Of course, we can still back out a utility function from this dynamic: instead of having a mapping of ordinal numbers to world states, we can have one from ordinal numbers to changes from world state to another.
But that just passes the buck one level. I see no reason in principle that an agent might have a preference to rotate between different changes in the world, just as well as rotating different between states of the world.
But this also misses the central point. I think you can always construct a utility function that represents some behavior. But if one is no longer compelled by dutch book arguments, this begs the question of why we would want to do that. If coherence is no longer a desiderata, it’s no longer clear that a utility function is that natural way to express preferences.
And I wonder, maybe this also applies to agents in general, or at least the kind of learned agents that humans are likely to build via gradient descent.
Maximization behavior
I think this matters, because many of the classic AI risk arguments go through a claim that maximization behavior is convergent. If you try to build a satisficer, there are a number of pressures for it to become a maximizer of some kind. (See this Rob Miles video, for instance)
I think that most arguments of that sort depend on an agent acting according to an expected utility maximization framework. And utility maximization turns out not to be a good abstraction for agents in the real world, I don’t know if these arguments are still correct.
I posit that straightforward maximizers are rare in the multiverse, and that most evolved or learned agents are better described by some other abstraction.

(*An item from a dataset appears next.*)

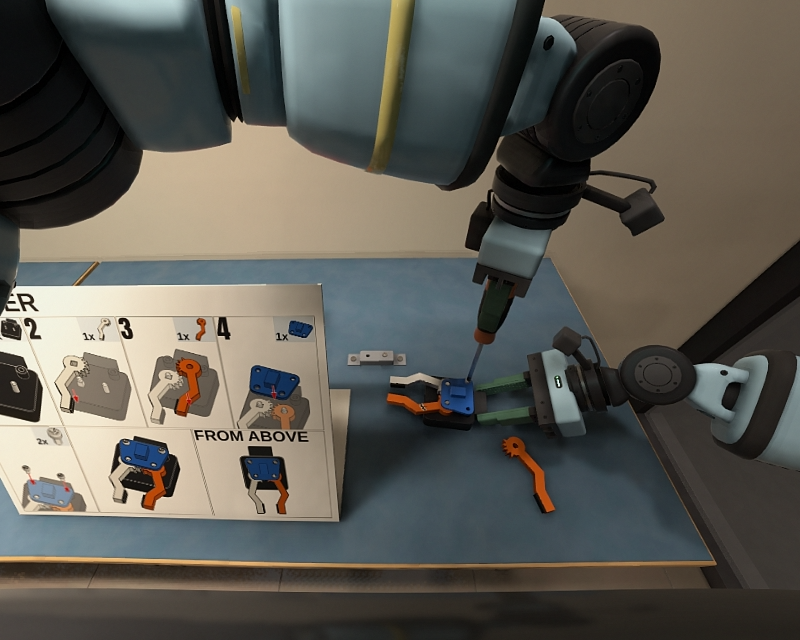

If not utility functions, then what?
If we accept for the time being that utility functions are a warped abstraction for most agents, what might a better abstraction be?
I don’t know. I’m writing this post in the hopes that others will think about this question and perhaps come up with productive alternative formulations.

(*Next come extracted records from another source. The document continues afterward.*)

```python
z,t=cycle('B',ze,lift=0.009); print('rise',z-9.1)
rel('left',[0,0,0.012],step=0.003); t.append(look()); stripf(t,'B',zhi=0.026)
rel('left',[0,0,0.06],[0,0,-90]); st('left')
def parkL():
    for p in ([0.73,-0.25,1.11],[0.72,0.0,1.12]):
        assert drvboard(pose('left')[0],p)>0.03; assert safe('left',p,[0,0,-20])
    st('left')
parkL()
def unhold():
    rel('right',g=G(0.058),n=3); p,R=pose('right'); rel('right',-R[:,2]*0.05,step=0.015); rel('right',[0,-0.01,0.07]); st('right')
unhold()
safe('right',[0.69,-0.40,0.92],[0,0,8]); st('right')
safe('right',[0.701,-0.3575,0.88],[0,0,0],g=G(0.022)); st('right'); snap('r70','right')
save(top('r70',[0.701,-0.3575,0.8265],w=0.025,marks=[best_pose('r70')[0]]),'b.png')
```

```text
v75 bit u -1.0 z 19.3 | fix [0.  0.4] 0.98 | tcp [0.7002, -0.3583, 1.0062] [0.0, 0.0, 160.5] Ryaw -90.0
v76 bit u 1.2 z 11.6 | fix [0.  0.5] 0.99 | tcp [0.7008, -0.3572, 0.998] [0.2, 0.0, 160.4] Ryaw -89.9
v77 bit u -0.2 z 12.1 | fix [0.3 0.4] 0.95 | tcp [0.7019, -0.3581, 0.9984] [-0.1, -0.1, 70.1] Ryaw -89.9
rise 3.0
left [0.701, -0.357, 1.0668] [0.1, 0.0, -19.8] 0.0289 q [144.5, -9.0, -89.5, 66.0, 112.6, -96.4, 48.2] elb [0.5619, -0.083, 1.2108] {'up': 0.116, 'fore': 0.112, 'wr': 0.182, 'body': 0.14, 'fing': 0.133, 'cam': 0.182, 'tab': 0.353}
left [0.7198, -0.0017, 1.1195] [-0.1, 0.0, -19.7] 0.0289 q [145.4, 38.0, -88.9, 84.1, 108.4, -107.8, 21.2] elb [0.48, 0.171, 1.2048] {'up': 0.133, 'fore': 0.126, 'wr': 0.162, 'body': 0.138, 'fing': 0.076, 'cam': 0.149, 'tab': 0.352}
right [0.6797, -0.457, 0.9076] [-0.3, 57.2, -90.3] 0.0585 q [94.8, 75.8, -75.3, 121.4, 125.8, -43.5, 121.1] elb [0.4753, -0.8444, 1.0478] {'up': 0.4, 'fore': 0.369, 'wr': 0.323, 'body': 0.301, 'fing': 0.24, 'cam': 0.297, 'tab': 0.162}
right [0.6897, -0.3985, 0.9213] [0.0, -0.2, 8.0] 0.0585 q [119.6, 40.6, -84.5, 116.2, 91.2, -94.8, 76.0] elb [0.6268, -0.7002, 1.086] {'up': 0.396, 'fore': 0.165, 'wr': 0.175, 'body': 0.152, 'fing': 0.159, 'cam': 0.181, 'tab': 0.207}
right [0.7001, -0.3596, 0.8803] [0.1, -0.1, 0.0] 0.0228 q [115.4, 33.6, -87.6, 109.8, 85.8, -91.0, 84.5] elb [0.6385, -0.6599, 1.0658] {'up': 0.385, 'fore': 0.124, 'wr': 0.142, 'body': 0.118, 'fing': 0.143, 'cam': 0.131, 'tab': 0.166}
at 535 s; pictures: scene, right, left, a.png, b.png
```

I’ll post some of my half-baked thoughts on this question shortly.
I’ve long been somewhat skeptical that utility functions are the right abstraction.
My argument is also rather handwavy, being something like “this is the wrong abstraction for how agents actually function, so even if you can always construct a utility function and say some interesting things about its properties, it doesn’t tell you the thing you need to know to understand and predict how an agent will behave”. In my mind I liken it to the state of trying to code in functional programming languages on modern computers: you can do it, but you’re also fighting an uphill battle against the way the computer is physically implemented, so don’t be surprised if things get confusing.
And much like in the utility function case, people still program in functional languages because of the benefits they confer. I think the same is true of utility functions: they confer some big benefits when trying to reason about certain problems, so we accept the tradeoffs of using them. I think that’s fine so long as we have a morphism to other abstractions that will work better for understanding the things that utility functions obscure.
Utility functions are especially problematic in modeling behaviour for agents with bounded rationality, or those where there are costs of reasoning. These include every physically realizable agent.
For modelling human behaviour, even considering the ideals of what we would like human behaviour to achieve, there are even worse problems. We can hope that there is some utility function consistent with the behaviour we’re modelling and just ignore cases where there isn’t, but that doesn’t seem satisfactory either.
‘Or you will leave money on the table.’
You rotated ‘different’ and ‘between’. (Or a serious of rotations isomorphic to such.)